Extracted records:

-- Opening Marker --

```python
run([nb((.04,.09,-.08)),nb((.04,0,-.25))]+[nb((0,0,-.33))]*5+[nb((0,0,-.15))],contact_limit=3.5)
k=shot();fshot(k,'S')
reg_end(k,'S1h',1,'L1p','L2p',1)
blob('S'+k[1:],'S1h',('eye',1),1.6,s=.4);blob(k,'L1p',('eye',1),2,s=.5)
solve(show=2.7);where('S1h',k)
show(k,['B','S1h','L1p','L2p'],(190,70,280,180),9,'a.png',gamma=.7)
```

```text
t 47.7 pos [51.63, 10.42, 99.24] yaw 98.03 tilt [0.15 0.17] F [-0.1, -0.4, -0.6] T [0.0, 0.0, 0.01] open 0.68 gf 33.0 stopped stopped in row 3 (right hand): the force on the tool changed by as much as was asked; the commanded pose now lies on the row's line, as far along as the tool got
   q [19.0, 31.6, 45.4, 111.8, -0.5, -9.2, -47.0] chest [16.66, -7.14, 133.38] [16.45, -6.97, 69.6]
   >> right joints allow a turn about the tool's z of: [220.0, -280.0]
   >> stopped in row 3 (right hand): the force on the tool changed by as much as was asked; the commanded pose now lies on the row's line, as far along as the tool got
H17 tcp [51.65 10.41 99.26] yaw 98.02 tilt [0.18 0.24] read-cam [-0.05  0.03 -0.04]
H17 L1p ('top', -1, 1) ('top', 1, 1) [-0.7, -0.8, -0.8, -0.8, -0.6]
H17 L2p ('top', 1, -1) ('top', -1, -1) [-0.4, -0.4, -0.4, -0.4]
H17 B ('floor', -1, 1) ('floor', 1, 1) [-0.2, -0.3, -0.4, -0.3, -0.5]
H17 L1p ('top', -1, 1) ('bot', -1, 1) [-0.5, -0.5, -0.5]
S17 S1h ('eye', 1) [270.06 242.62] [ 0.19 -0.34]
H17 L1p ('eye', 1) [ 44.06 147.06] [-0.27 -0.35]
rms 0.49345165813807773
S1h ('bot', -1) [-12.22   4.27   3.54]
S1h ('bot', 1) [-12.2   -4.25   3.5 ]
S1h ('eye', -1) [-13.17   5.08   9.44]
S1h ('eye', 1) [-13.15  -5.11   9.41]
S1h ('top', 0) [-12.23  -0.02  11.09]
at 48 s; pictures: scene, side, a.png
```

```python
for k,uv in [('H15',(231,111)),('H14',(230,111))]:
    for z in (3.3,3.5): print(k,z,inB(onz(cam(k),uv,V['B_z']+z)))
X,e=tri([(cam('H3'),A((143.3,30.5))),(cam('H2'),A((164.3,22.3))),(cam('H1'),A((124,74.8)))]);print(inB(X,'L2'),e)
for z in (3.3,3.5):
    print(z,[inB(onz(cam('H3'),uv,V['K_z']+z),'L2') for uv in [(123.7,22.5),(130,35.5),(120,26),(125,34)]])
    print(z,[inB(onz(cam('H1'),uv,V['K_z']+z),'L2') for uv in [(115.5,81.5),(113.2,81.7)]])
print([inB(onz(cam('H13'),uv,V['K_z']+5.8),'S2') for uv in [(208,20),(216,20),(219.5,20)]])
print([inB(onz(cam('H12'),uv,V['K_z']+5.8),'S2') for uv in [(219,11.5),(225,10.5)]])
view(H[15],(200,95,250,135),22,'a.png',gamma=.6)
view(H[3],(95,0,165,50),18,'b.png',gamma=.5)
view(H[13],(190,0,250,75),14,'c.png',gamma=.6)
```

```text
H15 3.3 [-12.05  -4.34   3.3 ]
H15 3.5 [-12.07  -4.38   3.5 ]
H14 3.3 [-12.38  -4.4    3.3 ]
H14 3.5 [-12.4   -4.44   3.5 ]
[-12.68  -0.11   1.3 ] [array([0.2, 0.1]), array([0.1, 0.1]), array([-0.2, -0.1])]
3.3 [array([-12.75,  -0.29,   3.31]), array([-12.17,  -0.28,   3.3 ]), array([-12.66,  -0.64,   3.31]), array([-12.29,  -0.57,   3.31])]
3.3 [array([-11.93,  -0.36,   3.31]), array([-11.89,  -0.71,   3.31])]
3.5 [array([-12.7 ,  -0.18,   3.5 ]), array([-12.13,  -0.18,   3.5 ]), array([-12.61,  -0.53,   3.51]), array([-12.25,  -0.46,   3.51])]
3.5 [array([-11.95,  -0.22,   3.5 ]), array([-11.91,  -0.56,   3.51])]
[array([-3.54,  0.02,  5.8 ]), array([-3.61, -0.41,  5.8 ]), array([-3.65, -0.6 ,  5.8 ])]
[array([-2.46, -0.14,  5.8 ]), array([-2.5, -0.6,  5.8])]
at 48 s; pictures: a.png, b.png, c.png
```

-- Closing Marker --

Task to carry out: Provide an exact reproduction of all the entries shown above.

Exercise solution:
```python
run([nb((.04,.09,-.08)),nb((.04,0,-.25))]+[nb((0,0,-.33))]*5+[nb((0,0,-.15))],contact_limit=3.5)
k=shot();fshot(k,'S')
reg_end(k,'S1h',1,'L1p','L2p',1)
blob('S'+k[1:],'S1h',('eye',1),1.6,s=.4);blob(k,'L1p',('eye',1),2,s=.5)
solve(show=2.7);where('S1h',k)
show(k,['B','S1h','L1p','L2p'],(190,70,280,180),9,'a.png',gamma=.7)
```

```text
t 47.7 pos [51.63, 10.42, 99.24] yaw 98.03 tilt [0.15 0.17] F [-0.1, -0.4, -0.6] T [0.0, 0.0, 0.01] open 0.68 gf 33.0 stopped stopped in row 3 (right hand): the force on the tool changed by as much as was asked; the commanded pose now lies on the row's line, as far along as the tool got
   q [19.0, 31.6, 45.4, 111.8, -0.5, -9.2, -47.0] chest [16.66, -7.14, 133.38] [16.45, -6.97, 69.6]
   >> right joints allow a turn about the tool's z of: [220.0, -280.0]
   >> stopped in row 3 (right hand): the force on the tool changed by as much as was asked; the commanded pose now lies on the row's line, as far along as the tool got
H17 tcp [51.65 10.41 99.26] yaw 98.02 tilt [0.18 0.24] read-cam [-0.05  0.03 -0.04]
H17 L1p ('top', -1, 1) ('top', 1, 1) [-0.7, -0.8, -0.8, -0.8, -0.6]
H17 L2p ('top', 1, -1) ('top', -1, -1) [-0.4, -0.4, -0.4, -0.4]
H17 B ('floor', -1, 1) ('floor', 1, 1) [-0.2, -0.3, -0.4, -0.3, -0.5]
H17 L1p ('top', -1, 1) ('bot', -1, 1) [-0.5, -0.5, -0.5]
S17 S1h ('eye', 1) [270.06 242.62] [ 0.19 -0.34]
H17 L1p ('eye', 1) [ 44.06 147.06] [-0.27 -0.35]
rms 0.49345165813807773
S1h ('bot', -1) [-12.22   4.27   3.54]
S1h ('bot', 1) [-12.2   -4.25   3.5 ]
S1h ('eye', -1) [-13.17   5.08   9.44]
S1h ('eye', 1) [-13.15  -5.11   9.41]
S1h ('top', 0) [-12.23  -0.02  11.09]
at 48 s; pictures: scene, side, a.png
```

```python
for k,uv in [('H15',(231,111)),('H14',(230,111))]:
    for z in (3.3,3.5): print(k,z,inB(onz(cam(k),uv,V['B_z']+z)))
X,e=tri([(cam('H3'),A((143.3,30.5))),(cam('H2'),A((164.3,22.3))),(cam('H1'),A((124,74.8)))]);print(inB(X,'L2'),e)
for z in (3.3,3.5):
    print(z,[inB(onz(cam('H3'),uv,V['K_z']+z),'L2') for uv in [(123.7,22.5),(130,35.5),(120,26),(125,34)]])
    print(z,[inB(onz(cam('H1'),uv,V['K_z']+z),'L2') for uv in [(115.5,81.5),(113.2,81.7)]])
print([inB(onz(cam('H13'),uv,V['K_z']+5.8),'S2') for uv in [(208,20),(216,20),(219.5,20)]])
print([inB(onz(cam('H12'),uv,V['K_z']+5.8),'S2') for uv in [(219,11.5),(225,10.5)]])
view(H[15],(200,95,250,135),22,'a.png',gamma=.6)
view(H[3],(95,0,165,50),18,'b.png',gamma=.5)
view(H[13],(190,0,250,75),14,'c.png',gamma=.6)
```

```text
H15 3.3 [-12.05  -4.34   3.3 ]
H15 3.5 [-12.07  -4.38   3.5 ]
H14 3.3 [-12.38  -4.4    3.3 ]
H14 3.5 [-12.4   -4.44   3.5 ]
[-12.68  -0.11   1.3 ] [array([0.2, 0.1]), array([0.1, 0.1]), array([-0.2, -0.1])]
3.3 [array([-12.75,  -0.29,   3.31]), array([-12.17,  -0.28,   3.3 ]), array([-12.66,  -0.64,   3.31]), array([-12.29,  -0.57,   3.31])]
3.3 [array([-11.93,  -0.36,   3.31]), array([-11.89,  -0.71,   3.31])]
3.5 [array([-12.7 ,  -0.18,   3.5 ]), array([-12.13,  -0.18,   3.5 ]), array([-12.61,  -0.53,   3.51]), array([-12.25,  -0.46,   3.51])]
3.5 [array([-11.95,  -0.22,   3.5 ]), array([-11.91,  -0.56,   3.51])]
[array([-3.54,  0.02,  5.8 ]), array([-3.61, -0.41,  5.8 ]), array([-3.65, -0.6 ,  5.8 ])]
[array([-2.46, -0.14,  5.8 ]), array([-2.5, -0.6,  5.8])]
at 48 s; pictures: a.png, b.png, c.png
```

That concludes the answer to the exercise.